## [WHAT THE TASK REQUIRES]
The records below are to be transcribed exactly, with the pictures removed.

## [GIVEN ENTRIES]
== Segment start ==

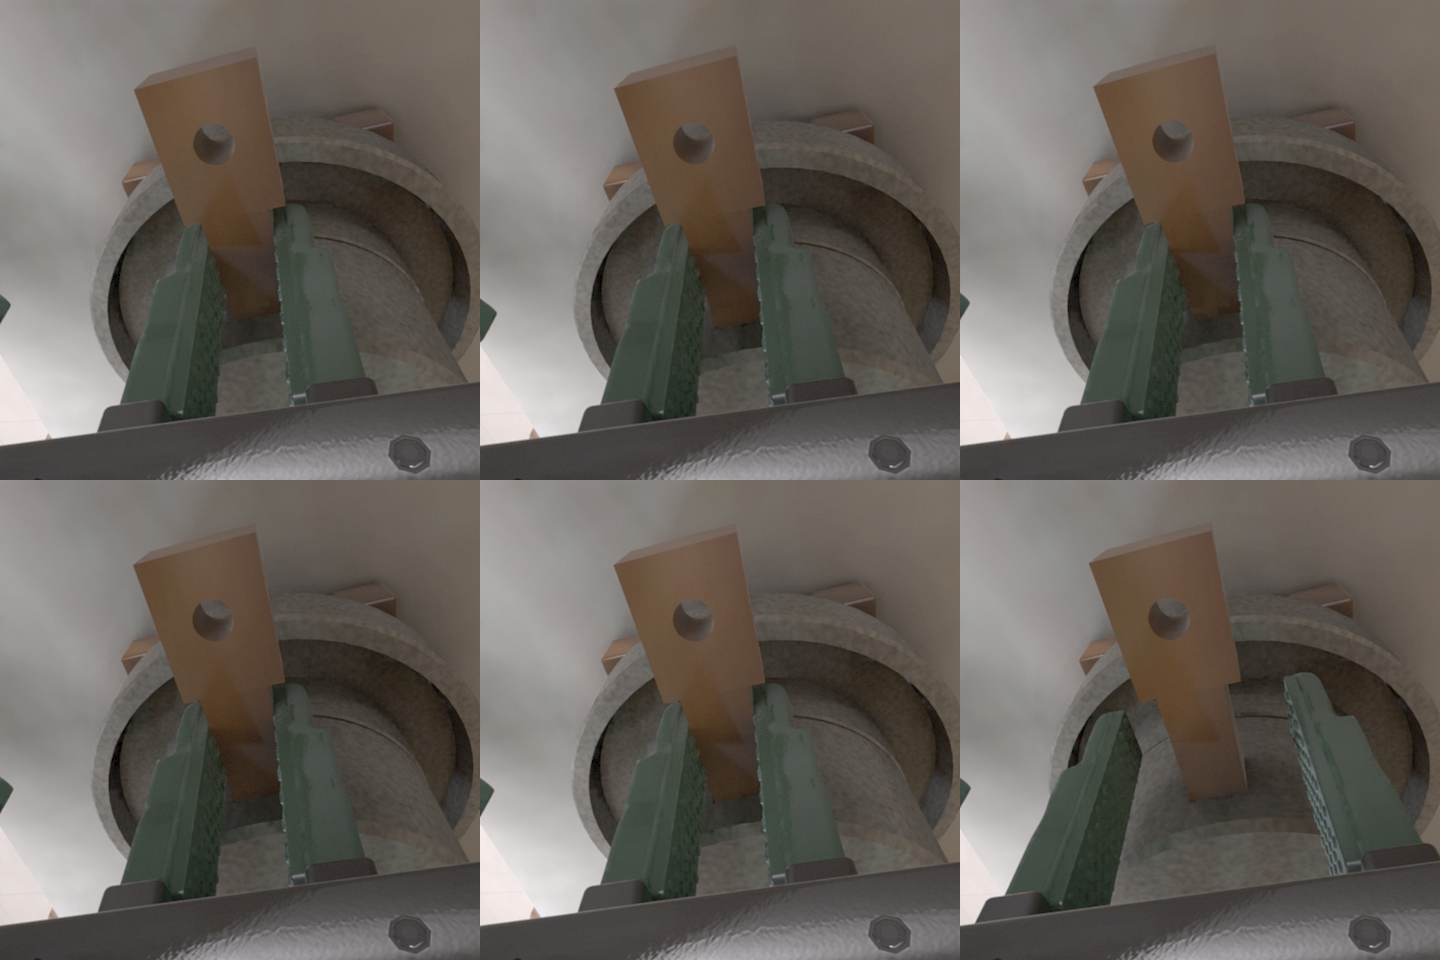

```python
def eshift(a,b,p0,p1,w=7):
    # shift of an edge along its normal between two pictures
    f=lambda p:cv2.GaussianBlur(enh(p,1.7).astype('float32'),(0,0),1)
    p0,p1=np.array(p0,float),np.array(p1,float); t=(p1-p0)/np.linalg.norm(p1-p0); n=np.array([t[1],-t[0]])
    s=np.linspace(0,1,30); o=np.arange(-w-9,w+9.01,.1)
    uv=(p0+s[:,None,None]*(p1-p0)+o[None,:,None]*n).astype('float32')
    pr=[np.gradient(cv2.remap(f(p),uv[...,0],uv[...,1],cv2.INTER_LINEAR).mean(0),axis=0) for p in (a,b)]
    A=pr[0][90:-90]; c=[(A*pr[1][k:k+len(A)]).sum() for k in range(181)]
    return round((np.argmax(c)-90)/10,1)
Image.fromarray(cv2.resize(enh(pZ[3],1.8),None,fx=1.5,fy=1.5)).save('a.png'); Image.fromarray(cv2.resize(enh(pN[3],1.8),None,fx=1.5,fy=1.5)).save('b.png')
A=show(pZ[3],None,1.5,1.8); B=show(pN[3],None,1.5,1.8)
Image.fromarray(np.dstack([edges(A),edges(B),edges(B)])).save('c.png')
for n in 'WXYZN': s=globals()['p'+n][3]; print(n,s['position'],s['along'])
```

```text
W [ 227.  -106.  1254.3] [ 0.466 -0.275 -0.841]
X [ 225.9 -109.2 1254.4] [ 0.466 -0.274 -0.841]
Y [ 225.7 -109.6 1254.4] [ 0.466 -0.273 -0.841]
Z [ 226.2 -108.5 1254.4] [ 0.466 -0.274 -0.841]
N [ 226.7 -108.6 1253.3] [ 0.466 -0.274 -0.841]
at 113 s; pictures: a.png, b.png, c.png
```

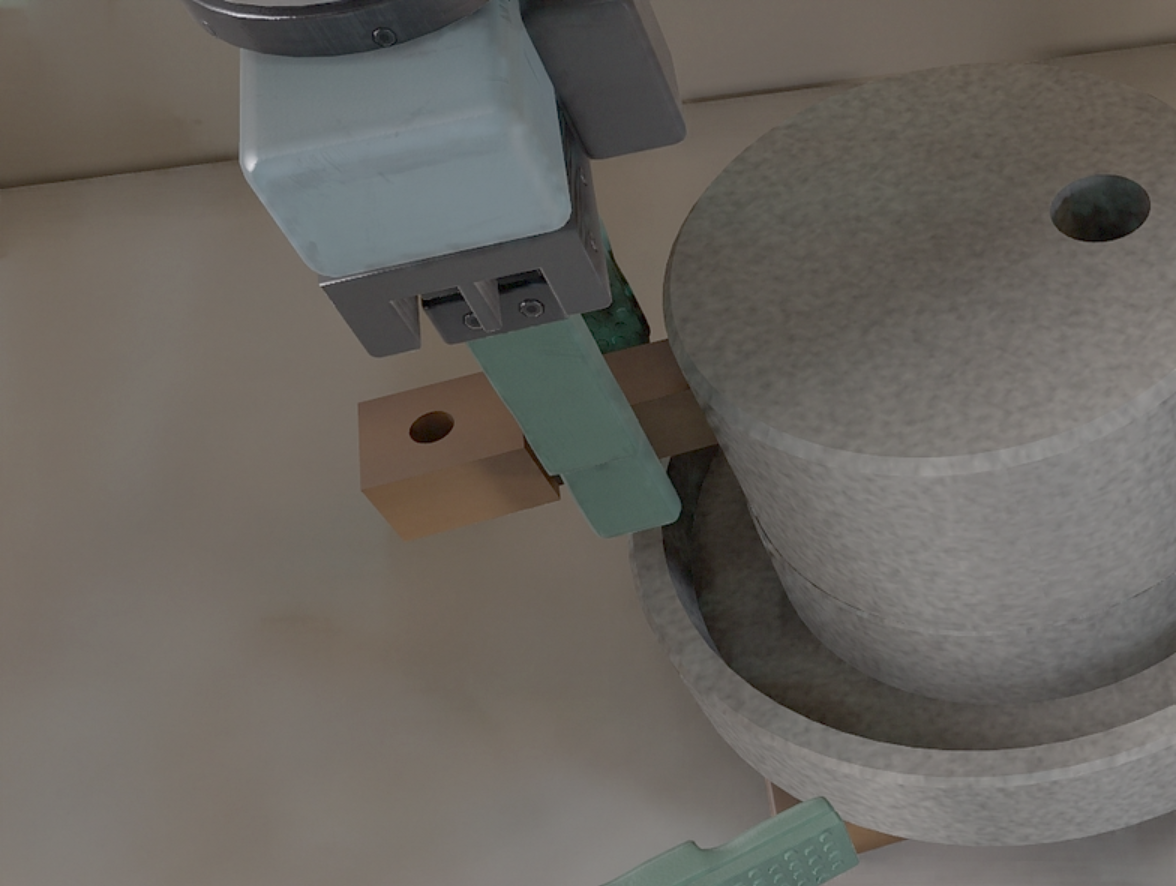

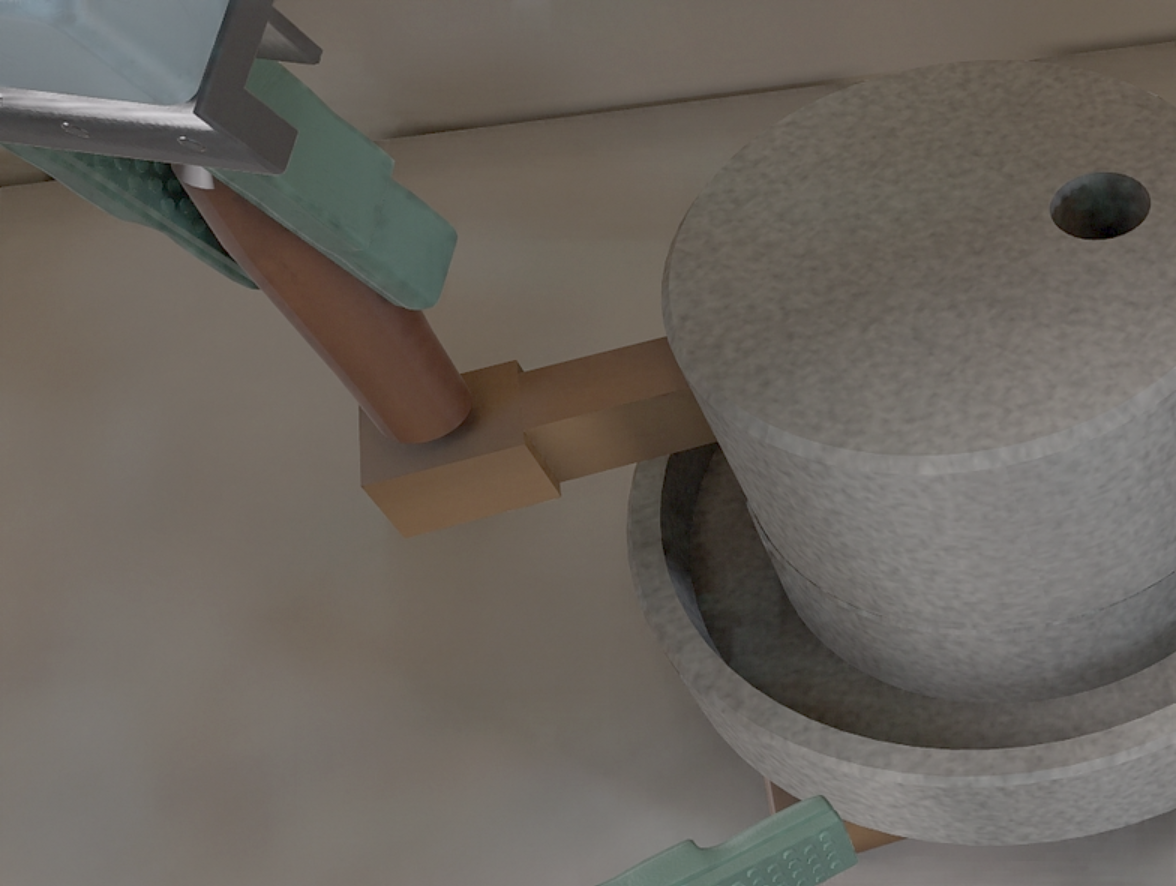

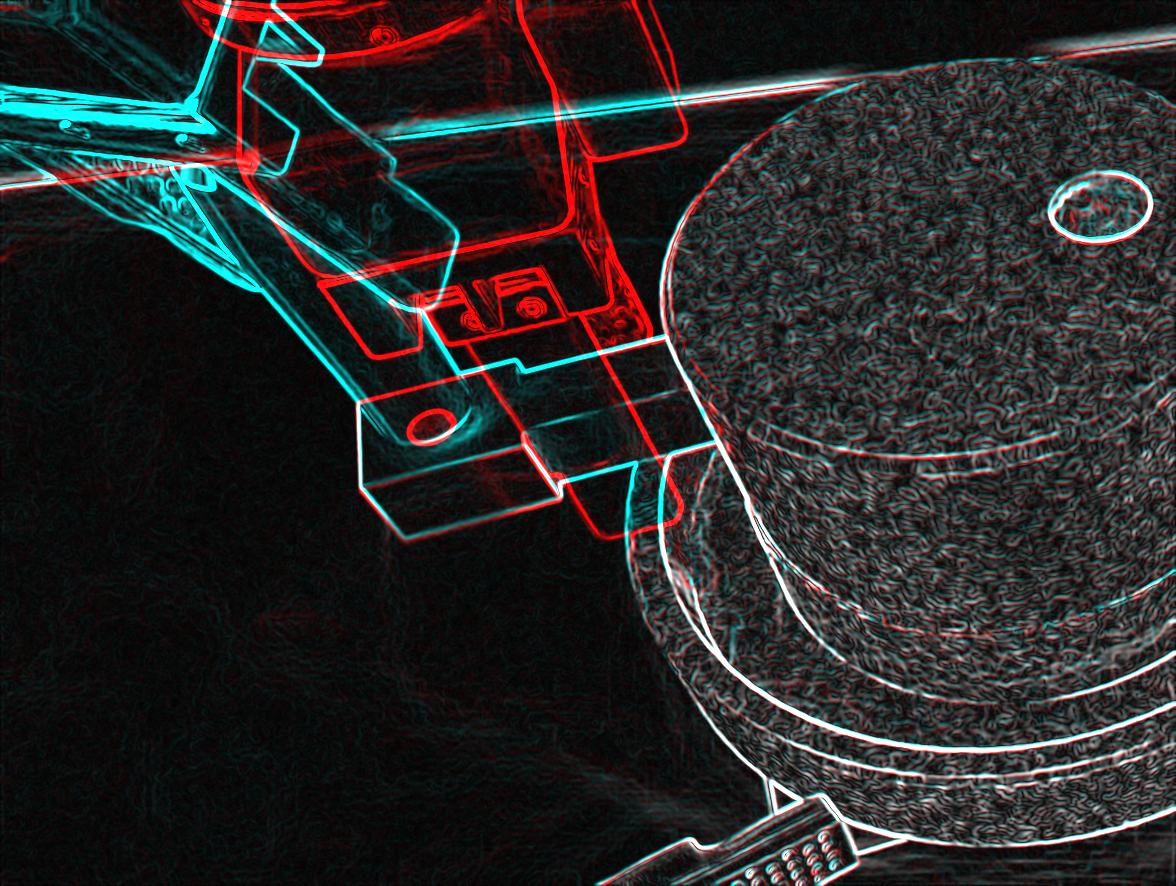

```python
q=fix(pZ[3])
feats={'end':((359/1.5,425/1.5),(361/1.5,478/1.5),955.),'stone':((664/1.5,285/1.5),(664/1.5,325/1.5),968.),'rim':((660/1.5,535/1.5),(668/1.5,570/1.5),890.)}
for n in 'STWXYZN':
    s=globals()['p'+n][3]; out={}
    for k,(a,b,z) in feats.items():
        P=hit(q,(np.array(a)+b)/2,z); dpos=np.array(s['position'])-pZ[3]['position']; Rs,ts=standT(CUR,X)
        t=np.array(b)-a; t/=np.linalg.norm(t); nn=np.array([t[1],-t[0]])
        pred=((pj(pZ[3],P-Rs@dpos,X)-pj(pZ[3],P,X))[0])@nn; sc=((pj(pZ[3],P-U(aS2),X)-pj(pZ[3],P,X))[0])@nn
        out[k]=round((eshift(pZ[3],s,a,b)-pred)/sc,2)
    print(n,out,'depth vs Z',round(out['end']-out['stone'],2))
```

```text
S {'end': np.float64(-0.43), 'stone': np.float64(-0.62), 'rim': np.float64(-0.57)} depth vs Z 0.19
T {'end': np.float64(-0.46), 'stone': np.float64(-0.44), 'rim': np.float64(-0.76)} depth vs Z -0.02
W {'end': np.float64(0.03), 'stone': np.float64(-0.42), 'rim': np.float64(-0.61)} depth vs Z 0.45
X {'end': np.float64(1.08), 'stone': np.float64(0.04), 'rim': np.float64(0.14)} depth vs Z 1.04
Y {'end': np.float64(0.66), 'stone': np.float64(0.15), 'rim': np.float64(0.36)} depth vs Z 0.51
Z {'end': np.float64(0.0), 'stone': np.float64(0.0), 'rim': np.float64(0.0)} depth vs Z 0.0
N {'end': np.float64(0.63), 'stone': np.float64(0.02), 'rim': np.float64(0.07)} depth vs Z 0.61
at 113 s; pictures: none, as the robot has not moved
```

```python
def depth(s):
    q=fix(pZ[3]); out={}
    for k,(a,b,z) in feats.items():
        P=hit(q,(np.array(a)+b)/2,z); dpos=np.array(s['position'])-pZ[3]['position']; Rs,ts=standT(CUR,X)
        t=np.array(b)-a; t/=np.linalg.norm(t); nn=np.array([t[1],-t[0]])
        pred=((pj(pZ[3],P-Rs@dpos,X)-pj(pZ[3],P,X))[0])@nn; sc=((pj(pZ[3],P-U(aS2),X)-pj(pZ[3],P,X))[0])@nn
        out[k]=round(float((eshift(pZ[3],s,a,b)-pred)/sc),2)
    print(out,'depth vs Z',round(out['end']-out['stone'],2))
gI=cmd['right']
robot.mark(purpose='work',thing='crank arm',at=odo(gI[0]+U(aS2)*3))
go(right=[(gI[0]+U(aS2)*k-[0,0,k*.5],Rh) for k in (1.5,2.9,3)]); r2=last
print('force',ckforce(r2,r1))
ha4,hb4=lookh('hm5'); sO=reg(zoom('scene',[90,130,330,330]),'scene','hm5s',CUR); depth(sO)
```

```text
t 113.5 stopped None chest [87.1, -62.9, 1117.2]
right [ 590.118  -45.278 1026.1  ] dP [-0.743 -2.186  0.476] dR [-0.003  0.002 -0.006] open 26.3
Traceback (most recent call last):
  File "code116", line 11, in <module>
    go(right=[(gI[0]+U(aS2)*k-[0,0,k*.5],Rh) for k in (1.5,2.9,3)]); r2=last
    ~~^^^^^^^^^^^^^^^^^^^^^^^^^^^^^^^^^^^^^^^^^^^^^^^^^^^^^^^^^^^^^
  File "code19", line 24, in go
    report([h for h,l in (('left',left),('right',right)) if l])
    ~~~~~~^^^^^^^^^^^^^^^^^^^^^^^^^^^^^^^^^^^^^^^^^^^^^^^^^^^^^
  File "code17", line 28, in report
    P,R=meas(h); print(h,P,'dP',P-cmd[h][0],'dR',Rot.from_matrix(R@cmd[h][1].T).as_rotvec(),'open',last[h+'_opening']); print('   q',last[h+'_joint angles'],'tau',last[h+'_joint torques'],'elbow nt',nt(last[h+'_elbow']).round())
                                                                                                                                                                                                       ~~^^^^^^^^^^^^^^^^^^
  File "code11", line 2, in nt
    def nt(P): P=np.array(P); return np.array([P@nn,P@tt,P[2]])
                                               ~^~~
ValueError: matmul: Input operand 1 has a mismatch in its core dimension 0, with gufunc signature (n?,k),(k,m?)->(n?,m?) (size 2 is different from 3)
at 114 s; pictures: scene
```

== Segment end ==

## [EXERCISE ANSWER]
```python
def eshift(a,b,p0,p1,w=7):
    # shift of an edge along its normal between two pictures
    f=lambda p:cv2.GaussianBlur(enh(p,1.7).astype('float32'),(0,0),1)
    p0,p1=np.array(p0,float),np.array(p1,float); t=(p1-p0)/np.linalg.norm(p1-p0); n=np.array([t[1],-t[0]])
    s=np.linspace(0,1,30); o=np.arange(-w-9,w+9.01,.1)
    uv=(p0+s[:,None,None]*(p1-p0)+o[None,:,None]*n).astype('float32')
    pr=[np.gradient(cv2.remap(f(p),uv[...,0],uv[...,1],cv2.INTER_LINEAR).mean(0),axis=0) for p in (a,b)]
    A=pr[0][90:-90]; c=[(A*pr[1][k:k+len(A)]).sum() for k in range(181)]
    return round((np.argmax(c)-90)/10,1)
Image.fromarray(cv2.resize(enh(pZ[3],1.8),None,fx=1.5,fy=1.5)).save('a.png'); Image.fromarray(cv2.resize(enh(pN[3],1.8),None,fx=1.5,fy=1.5)).save('b.png')
A=show(pZ[3],None,1.5,1.8); B=show(pN[3],None,1.5,1.8)
Image.fromarray(np.dstack([edges(A),edges(B),edges(B)])).save('c.png')
for n in 'WXYZN': s=globals()['p'+n][3]; print(n,s['position'],s['along'])
```

```text
W [ 227.  -106.  1254.3] [ 0.466 -0.275 -0.841]
X [ 225.9 -109.2 1254.4] [ 0.466 -0.274 -0.841]
Y [ 225.7 -109.6 1254.4] [ 0.466 -0.273 -0.841]
Z [ 226.2 -108.5 1254.4] [ 0.466 -0.274 -0.841]
N [ 226.7 -108.6 1253.3] [ 0.466 -0.274 -0.841]
at 113 s; pictures: a.png, b.png, c.png
```




```python
q=fix(pZ[3])
feats={'end':((359/1.5,425/1.5),(361/1.5,478/1.5),955.),'stone':((664/1.5,285/1.5),(664/1.5,325/1.5),968.),'rim':((660/1.5,535/1.5),(668/1.5,570/1.5),890.)}
for n in 'STWXYZN':
    s=globals()['p'+n][3]; out={}
    for k,(a,b,z) in feats.items():
        P=hit(q,(np.array(a)+b)/2,z); dpos=np.array(s['position'])-pZ[3]['position']; Rs,ts=standT(CUR,X)
        t=np.array(b)-a; t/=np.linalg.norm(t); nn=np.array([t[1],-t[0]])
        pred=((pj(pZ[3],P-Rs@dpos,X)-pj(pZ[3],P,X))[0])@nn; sc=((pj(pZ[3],P-U(aS2),X)-pj(pZ[3],P,X))[0])@nn
        out[k]=round((eshift(pZ[3],s,a,b)-pred)/sc,2)
    print(n,out,'depth vs Z',round(out['end']-out['stone'],2))
```

```text
S {'end': np.float64(-0.43), 'stone': np.float64(-0.62), 'rim': np.float64(-0.57)} depth vs Z 0.19
T {'end': np.float64(-0.46), 'stone': np.float64(-0.44), 'rim': np.float64(-0.76)} depth vs Z -0.02
W {'end': np.float64(0.03), 'stone': np.float64(-0.42), 'rim': np.float64(-0.61)} depth vs Z 0.45
X {'end': np.float64(1.08), 'stone': np.float64(0.04), 'rim': np.float64(0.14)} depth vs Z 1.04
Y {'end': np.float64(0.66), 'stone': np.float64(0.15), 'rim': np.float64(0.36)} depth vs Z 0.51
Z {'end': np.float64(0.0), 'stone': np.float64(0.0), 'rim': np.float64(0.0)} depth vs Z 0.0
N {'end': np.float64(0.63), 'stone': np.float64(0.02), 'rim': np.float64(0.07)} depth vs Z 0.61
at 113 s; pictures: none, as the robot has not moved
```

```python
def depth(s):
    q=fix(pZ[3]); out={}
    for k,(a,b,z) in feats.items():
        P=hit(q,(np.array(a)+b)/2,z); dpos=np.array(s['position'])-pZ[3]['position']; Rs,ts=standT(CUR,X)
        t=np.array(b)-a; t/=np.linalg.norm(t); nn=np.array([t[1],-t[0]])
        pred=((pj(pZ[3],P-Rs@dpos,X)-pj(pZ[3],P,X))[0])@nn; sc=((pj(pZ[3],P-U(aS2),X)-pj(pZ[3],P,X))[0])@nn
        out[k]=round(float((eshift(pZ[3],s,a,b)-pred)/sc),2)
    print(out,'depth vs Z',round(out['end']-out['stone'],2))
gI=cmd['right']
robot.mark(purpose='work',thing='crank arm',at=odo(gI[0]+U(aS2)*3))
go(right=[(gI[0]+U(aS2)*k-[0,0,k*.5],Rh) for k in (1.5,2.9,3)]); r2=last
print('force',ckforce(r2,r1))
ha4,hb4=lookh('hm5'); sO=reg(zoom('scene',[90,130,330,330]),'scene','hm5s',CUR); depth(sO)
```

```text
t 113.5 stopped None chest [87.1, -62.9, 1117.2]
right [ 590.118  -45.278 1026.1  ] dP [-0.743 -2.186  0.476] dR [-0.003  0.002 -0.006] open 26.3
Traceback (most recent call last):
  File "code116", line 11, in <module>
    go(right=[(gI[0]+U(aS2)*k-[0,0,k*.5],Rh) for k in (1.5,2.9,3)]); r2=last
    ~~^^^^^^^^^^^^^^^^^^^^^^^^^^^^^^^^^^^^^^^^^^^^^^^^^^^^^^^^^^^^^
  File "code19", line 24, in go
    report([h for h,l in (('left',left),('right',right)) if l])
    ~~~~~~^^^^^^^^^^^^^^^^^^^^^^^^^^^^^^^^^^^^^^^^^^^^^^^^^^^^^
  File "code17", line 28, in report
    P,R=meas(h); print(h,P,'dP',P-cmd[h][0],'dR',Rot.from_matrix(R@cmd[h][1].T).as_rotvec(),'open',last[h+'_opening']); print('   q',last[h+'_joint angles'],'tau',last[h+'_joint torques'],'elbow nt',nt(last[h+'_elbow']).round())
                                                                                                                                                                                                       ~~^^^^^^^^^^^^^^^^^^
  File "code11", line 2, in nt
    def nt(P): P=np.array(P); return np.array([P@nn,P@tt,P[2]])
                                               ~^~~
ValueError: matmul: Input operand 1 has a mismatch in its core dimension 0, with gufunc signature (n?,k),(k,m?)->(n?,m?) (size 2 is different from 3)
at 114 s; pictures: scene
```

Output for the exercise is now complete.